Get sick, get well
Hang around a ink well
Ring bell, hard to tell
If anything is goin' to sell
-- Bob Dylan

Wednesday, August 10, 2011

"This is how things are done in Illinois."

That's what Joseph Cari, former finance chairman for the Democratic National Committee, told a Virginia investment firm seeking millions in business with the Illinois State Pension Fund. Cari told them that they could get a piece of the state's teacher retirement money if they would only kick back $850,000 his way.
Cari's downfall came after he assisted Stuart Levine, a corrupt trustee of the Illinois Teachers' Retirement System who was also convicted in the scandal, in an attempted extortion. Levine made a series of calls in 2004 to  executives of JER Inc. demanding $850,000 — equal to 1 percent of the $85 million the Virginia investment firm was seeking from the teachers retirement board to invest. The firm, however, refused to pay. -- Chicago Tribune.
So with teachers desperately trying to hang on to their meager pensions, as state politicians circle around like vultures, Cari  and other Democratic Party rainmakers were using the fund as their own private profit center.
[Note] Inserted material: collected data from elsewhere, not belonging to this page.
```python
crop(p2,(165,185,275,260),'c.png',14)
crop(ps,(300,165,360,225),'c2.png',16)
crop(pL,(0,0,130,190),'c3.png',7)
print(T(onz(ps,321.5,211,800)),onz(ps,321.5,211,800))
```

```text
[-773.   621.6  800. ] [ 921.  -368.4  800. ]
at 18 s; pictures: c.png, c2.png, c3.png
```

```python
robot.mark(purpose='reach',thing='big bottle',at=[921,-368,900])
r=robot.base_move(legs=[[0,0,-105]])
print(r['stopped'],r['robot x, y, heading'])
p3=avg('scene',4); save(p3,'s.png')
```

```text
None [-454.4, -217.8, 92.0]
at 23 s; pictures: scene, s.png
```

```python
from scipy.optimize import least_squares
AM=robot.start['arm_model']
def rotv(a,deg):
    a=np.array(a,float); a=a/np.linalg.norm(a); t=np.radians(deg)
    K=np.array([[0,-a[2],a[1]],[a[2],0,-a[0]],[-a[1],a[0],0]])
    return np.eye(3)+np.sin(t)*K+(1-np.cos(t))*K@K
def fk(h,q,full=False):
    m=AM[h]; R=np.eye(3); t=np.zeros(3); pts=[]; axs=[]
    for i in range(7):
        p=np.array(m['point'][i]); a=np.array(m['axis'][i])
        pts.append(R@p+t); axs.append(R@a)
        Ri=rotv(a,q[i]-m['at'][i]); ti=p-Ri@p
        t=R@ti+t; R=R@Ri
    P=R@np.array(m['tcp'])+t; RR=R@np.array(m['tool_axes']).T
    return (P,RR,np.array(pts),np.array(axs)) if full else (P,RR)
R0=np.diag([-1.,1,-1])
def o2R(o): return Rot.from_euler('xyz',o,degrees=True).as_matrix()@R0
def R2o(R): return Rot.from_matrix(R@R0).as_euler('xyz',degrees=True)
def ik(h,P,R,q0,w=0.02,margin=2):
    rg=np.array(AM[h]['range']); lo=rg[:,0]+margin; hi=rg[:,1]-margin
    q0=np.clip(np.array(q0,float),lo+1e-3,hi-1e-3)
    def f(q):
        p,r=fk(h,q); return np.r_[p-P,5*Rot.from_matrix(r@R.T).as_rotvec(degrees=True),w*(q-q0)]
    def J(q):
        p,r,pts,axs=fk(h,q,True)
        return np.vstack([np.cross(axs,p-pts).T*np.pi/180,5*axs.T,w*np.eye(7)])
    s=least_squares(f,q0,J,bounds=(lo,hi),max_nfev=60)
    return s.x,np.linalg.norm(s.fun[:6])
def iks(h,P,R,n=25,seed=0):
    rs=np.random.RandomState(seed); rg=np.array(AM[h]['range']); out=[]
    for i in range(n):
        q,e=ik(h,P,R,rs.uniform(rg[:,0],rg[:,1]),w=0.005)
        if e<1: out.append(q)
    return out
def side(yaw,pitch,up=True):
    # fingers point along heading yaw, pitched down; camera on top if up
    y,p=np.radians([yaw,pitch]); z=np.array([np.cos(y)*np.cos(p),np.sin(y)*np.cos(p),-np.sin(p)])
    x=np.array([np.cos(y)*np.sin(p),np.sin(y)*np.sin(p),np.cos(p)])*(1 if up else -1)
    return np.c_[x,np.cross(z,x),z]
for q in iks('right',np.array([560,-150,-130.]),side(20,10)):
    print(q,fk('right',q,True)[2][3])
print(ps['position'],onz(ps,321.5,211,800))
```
Cari, threw himself on the mercy of the court, pleading severe mental anguish and promising never to do it again. U.S District Judge Amy St. Eve bought Cari's story and spared him from prison, sentencing him to three years of probation, a small fine, and nine months of home confinement. Of course in Cari's case, "home confinement" means that he will be able to leave to go to work every day and even travel abroad on business.

After all, that's how things are done in Illinois.